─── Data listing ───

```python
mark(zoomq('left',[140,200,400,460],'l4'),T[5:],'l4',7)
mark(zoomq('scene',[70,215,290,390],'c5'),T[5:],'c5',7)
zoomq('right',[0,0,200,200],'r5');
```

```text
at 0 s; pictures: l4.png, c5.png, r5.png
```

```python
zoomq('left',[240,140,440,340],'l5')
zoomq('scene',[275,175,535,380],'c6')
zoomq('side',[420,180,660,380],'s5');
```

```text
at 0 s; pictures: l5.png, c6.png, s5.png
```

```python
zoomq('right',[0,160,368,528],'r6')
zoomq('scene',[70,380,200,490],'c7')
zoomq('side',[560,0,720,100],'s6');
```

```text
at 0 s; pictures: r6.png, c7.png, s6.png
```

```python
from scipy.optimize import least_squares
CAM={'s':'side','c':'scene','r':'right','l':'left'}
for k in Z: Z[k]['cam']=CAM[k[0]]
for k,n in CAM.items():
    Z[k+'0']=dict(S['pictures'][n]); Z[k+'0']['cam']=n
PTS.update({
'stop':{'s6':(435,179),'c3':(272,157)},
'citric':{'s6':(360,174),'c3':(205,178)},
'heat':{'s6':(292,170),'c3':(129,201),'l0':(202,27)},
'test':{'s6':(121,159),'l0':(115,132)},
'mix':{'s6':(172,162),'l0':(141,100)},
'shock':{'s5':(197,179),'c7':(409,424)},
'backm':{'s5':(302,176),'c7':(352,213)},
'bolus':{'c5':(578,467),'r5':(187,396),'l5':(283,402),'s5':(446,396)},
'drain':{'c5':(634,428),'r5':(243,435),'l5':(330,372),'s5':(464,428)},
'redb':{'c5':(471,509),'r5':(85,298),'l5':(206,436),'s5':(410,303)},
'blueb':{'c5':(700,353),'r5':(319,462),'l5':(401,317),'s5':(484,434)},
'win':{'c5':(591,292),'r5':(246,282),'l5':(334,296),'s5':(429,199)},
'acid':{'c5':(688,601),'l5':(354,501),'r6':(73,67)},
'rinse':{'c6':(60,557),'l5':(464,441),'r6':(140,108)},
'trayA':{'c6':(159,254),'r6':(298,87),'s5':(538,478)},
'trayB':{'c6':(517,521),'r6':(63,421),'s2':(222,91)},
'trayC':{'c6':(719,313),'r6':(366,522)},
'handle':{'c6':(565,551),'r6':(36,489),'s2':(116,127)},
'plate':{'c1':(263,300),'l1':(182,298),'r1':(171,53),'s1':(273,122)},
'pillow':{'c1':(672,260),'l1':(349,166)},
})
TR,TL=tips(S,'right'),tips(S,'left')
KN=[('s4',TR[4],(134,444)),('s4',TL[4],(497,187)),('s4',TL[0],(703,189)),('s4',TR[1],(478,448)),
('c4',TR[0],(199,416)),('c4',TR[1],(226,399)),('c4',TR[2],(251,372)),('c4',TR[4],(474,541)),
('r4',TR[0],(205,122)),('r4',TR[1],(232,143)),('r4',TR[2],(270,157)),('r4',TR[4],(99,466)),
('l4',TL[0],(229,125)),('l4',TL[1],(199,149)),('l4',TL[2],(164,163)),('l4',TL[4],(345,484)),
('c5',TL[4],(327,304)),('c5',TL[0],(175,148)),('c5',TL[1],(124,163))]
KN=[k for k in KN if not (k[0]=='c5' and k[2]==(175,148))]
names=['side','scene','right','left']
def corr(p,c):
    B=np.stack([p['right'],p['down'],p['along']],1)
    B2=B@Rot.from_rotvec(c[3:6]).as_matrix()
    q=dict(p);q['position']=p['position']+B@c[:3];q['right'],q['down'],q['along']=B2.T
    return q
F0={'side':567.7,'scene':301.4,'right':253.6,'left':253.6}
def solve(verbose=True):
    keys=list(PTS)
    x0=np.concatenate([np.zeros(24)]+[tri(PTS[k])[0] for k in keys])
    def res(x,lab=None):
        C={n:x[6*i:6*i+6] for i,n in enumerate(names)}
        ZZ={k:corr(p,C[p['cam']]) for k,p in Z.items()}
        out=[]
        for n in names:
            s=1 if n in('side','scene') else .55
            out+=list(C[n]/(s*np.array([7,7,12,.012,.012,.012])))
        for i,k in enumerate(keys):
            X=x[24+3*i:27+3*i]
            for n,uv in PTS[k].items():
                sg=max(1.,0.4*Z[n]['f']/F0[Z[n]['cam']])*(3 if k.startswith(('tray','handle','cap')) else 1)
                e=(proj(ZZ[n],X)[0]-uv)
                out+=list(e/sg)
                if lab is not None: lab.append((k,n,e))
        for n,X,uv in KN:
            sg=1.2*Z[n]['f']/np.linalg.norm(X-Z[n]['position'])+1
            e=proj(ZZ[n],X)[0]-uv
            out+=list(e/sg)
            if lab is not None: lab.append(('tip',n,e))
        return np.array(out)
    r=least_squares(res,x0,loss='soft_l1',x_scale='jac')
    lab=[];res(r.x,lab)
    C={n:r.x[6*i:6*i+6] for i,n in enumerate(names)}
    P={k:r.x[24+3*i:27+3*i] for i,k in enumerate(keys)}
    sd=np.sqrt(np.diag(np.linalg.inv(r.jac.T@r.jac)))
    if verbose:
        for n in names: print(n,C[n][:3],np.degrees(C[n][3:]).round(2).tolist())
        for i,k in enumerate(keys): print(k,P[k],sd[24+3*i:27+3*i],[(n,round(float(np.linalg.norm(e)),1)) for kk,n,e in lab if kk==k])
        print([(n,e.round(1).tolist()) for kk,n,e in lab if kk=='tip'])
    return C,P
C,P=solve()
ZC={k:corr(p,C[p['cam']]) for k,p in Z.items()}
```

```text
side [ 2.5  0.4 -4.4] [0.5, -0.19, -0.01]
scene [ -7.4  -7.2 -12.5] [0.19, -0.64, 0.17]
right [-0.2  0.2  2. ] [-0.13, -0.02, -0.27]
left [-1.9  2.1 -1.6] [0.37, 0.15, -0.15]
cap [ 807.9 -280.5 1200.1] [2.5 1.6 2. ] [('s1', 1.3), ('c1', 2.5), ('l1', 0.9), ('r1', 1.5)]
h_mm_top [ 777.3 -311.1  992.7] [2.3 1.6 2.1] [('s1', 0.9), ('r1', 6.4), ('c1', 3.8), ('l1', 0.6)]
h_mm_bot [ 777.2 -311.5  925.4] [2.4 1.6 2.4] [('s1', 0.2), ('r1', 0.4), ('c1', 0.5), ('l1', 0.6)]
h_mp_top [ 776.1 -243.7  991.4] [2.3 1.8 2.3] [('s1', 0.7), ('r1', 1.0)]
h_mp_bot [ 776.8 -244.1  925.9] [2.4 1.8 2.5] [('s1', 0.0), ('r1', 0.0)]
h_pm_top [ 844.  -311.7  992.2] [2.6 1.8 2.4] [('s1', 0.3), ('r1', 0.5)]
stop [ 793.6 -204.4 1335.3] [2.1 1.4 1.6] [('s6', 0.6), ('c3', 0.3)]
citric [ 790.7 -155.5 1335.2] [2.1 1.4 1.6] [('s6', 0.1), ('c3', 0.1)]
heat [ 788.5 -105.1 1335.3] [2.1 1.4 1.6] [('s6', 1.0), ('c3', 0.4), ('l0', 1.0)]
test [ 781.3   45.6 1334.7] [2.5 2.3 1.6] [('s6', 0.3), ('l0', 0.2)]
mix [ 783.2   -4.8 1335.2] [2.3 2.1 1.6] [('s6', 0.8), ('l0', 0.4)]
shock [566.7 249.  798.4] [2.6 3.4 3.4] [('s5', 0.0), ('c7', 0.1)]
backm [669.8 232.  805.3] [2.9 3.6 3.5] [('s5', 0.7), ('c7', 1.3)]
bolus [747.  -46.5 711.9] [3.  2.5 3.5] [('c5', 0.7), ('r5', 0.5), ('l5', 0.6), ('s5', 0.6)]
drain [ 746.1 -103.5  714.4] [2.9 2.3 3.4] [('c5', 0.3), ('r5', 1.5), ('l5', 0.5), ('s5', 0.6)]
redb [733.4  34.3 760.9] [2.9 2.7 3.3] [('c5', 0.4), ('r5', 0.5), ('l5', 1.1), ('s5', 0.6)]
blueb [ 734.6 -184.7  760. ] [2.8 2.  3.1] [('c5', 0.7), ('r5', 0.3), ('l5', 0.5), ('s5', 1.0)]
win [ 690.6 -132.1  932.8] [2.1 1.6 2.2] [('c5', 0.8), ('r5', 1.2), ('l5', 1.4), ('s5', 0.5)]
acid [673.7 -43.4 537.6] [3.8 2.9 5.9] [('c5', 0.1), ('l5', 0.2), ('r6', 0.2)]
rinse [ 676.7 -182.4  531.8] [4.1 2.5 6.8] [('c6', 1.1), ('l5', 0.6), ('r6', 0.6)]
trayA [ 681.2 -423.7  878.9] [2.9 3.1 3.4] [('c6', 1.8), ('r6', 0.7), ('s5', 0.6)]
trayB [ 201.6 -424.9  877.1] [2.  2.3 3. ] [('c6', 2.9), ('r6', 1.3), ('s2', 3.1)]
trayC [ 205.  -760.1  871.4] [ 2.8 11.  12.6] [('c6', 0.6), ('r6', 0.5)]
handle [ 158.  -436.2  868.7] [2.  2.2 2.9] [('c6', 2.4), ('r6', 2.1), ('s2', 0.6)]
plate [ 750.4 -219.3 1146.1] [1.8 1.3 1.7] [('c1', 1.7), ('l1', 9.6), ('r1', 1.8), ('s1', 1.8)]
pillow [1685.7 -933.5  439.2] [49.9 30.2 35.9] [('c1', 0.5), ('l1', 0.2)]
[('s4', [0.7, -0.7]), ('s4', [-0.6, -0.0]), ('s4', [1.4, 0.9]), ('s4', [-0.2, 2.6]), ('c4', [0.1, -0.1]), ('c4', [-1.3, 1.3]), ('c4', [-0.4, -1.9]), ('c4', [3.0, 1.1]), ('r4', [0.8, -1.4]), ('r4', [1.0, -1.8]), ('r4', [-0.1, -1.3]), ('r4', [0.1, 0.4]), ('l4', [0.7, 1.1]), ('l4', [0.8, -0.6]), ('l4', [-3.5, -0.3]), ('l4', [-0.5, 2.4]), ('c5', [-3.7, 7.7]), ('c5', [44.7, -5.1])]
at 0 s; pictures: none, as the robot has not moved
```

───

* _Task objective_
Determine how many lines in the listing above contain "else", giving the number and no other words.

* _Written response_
2